Don't blame reviewers for missing these things.
Code review should not be how you catch bugs.
What Is Code Review For, Then?
Code review is for three things.
First, code review is for catching process failures. If a reviewer has noticed a few bugs of the same type in code review, that's a sign that that type of bug is probably getting through review more often than it's getting caught. Which means it's time to figure out a way to deploy a tool or a test into CI that will reliably prevent that class of error, without requiring reviewers to be vigilant to it any more.
Second - and this is actually its more important purpose - code review is a tool for acculturation. Even if you already have good tools, good processes, and good documentation, new members of the team won't necessarily know about those things. Code review is an opportunity for older members of the team to introduce newer ones to existing tools, patterns, or areas of responsibility. If you're building an observer pattern, you might not realize that the codebase you're working in already has an existing idiom for doing that, so you wouldn't even think to search for it, but someone else who has worked more with the code might know about it and help you avoid repetition.
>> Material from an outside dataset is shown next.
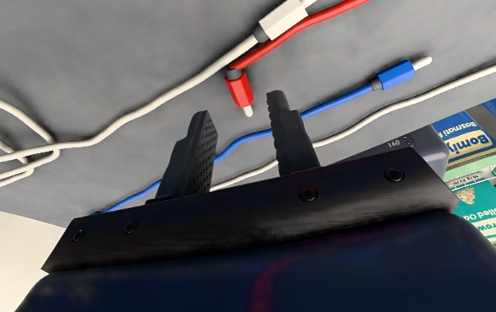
You will notice that I carefully avoided saying "junior" or "senior" in that paragraph. Sometimes the newer team member is actually more senior. But also, the acculturation goes both ways. This is the third thing that code review is for: disrupting your team's culture and avoiding stagnation. If you have new talent, a fresh perspective can also be an extremely valuable tool for building a healthy culture. If you're new to a team and trying to build something with an observer pattern, and this codebase has no tools for that, but your last job did, and it used one from an open source library, that is a good thing to point out in a review as well. It's an opportunity to spot areas for improvement to culture, as much as it is to spot areas for improvement to process.
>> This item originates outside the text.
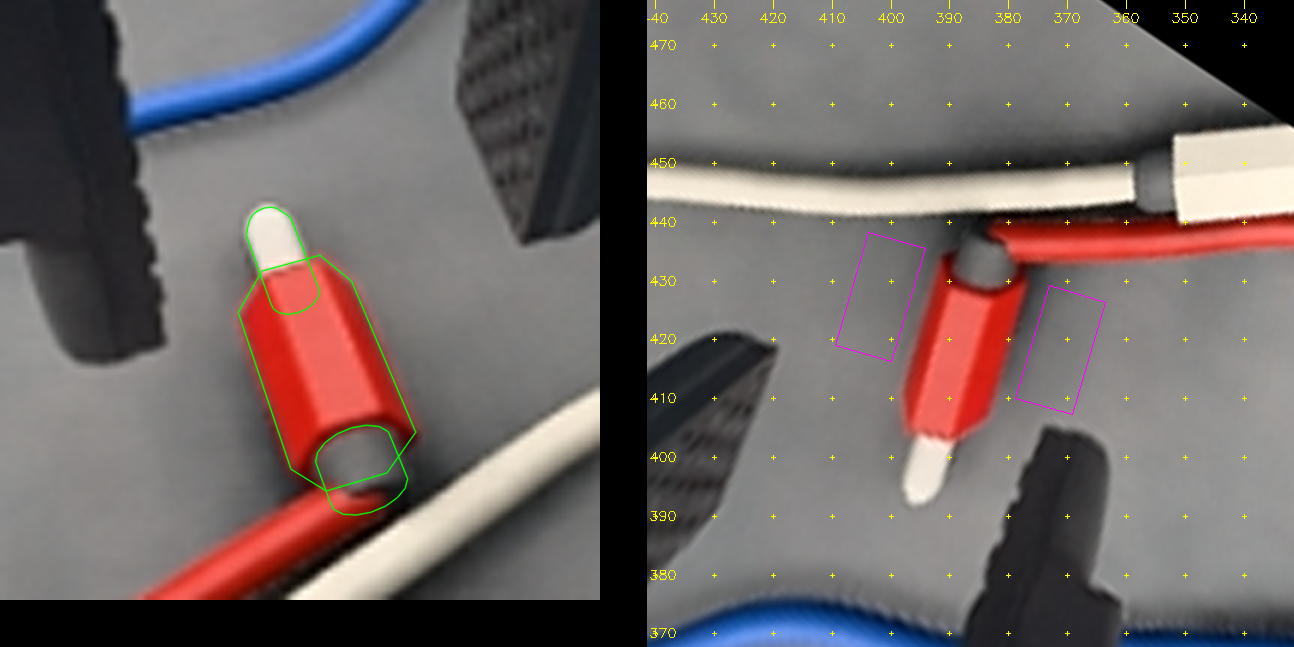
Thus, code review should be as hierarchically flat as possible. If the goal of code review were to spot bugs, it would make sense to reserve the ability to review code to only the most senior, detail-oriented, rigorous engineers in the organization. But most teams already know that that's a recipe for brittleness, stagnation and bottlenecks. Thus, even though we know that not everyone on the team will be equally good at spotting bugs, it is very common in most teams to allow anyone past some fairly low minimum seniority bar to do reviews, often as low as "everyone on the team who has finished onboarding".
Oops, Surprise, This Post Is Actually About LLMs Again
Sigh. I'm as disappointed as you are, but there are no two ways about it: LLM code generators are everywhere now, and we need to talk about how to deal with them. Thus, an important corollary of this understanding that code review is a social activity, is that LLMs are not social actors, thus you cannot rely on code review to inspect their output.
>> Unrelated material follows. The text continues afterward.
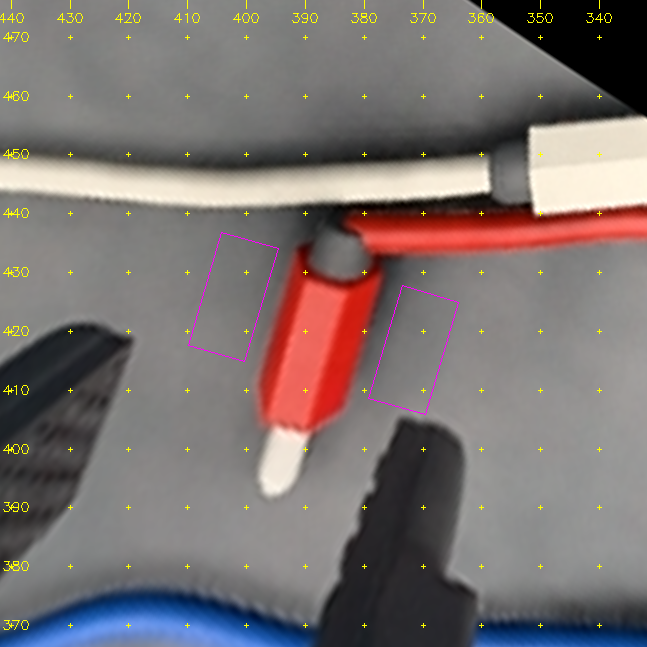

My own personal preference would be to eschew their use entirely, but in the spirit of harm reduction, if you're going to use LLMs to generate code, you need to remember the ways in which LLMs are not like human beings.
When you relate to a human colleague, you will expect that:
- you can make decisions about what to focus on based on their level of experience and areas of expertise to know what problems to focus on; from a late-career colleague you might be looking for bad habits held over from legacy programming languages; from an earlier-career colleague you might be focused more on logical test-coverage gaps,
- and, they will learn from repeated interactions so that you can gradually focus less on a specific type of problem once you have seen that they've learned how to address it,
With an LLM, by contrast, while errors can certainly be biased a bit by the prompt from the engineer and pre-prompts that might exist in the repository, the types of errors that the LLM will make are somewhat more uniformly distributed across the experience range.
You will still find supposedly extremely sophisticated LLMs making extremely common mistakes, specifically because they are common, and thus appear frequently in the training data.
The LLM also can't really learn. An intuitive response to this problem is to simply continue adding more and more instructions to its pre-prompt, treating that text file as its "memory", but that just doesn't work, and probably never will. The problem - "context rot" is somewhat fundamental to the nature of the technology.
Thus, code-generators must be treated more adversarially than you would a human code review partner. When you notice it making errors, you always have to add tests to a mechanical, deterministic harness that will evaluates the code, because the LLM cannot meaningfully learn from its mistakes outside a very small context window in the way that a human would, so giving it feedback is unhelpful. Asking it to just generate the code again still requires you to review it all again, and as we have previously learned, you, a human, cannot review more than 400 lines at once.
To Sum Up
Code review is a social process, and you should treat it as such. When you're reviewing code from humans, share knowledge and encouragement as much as you share bugs or unmet technical requirements.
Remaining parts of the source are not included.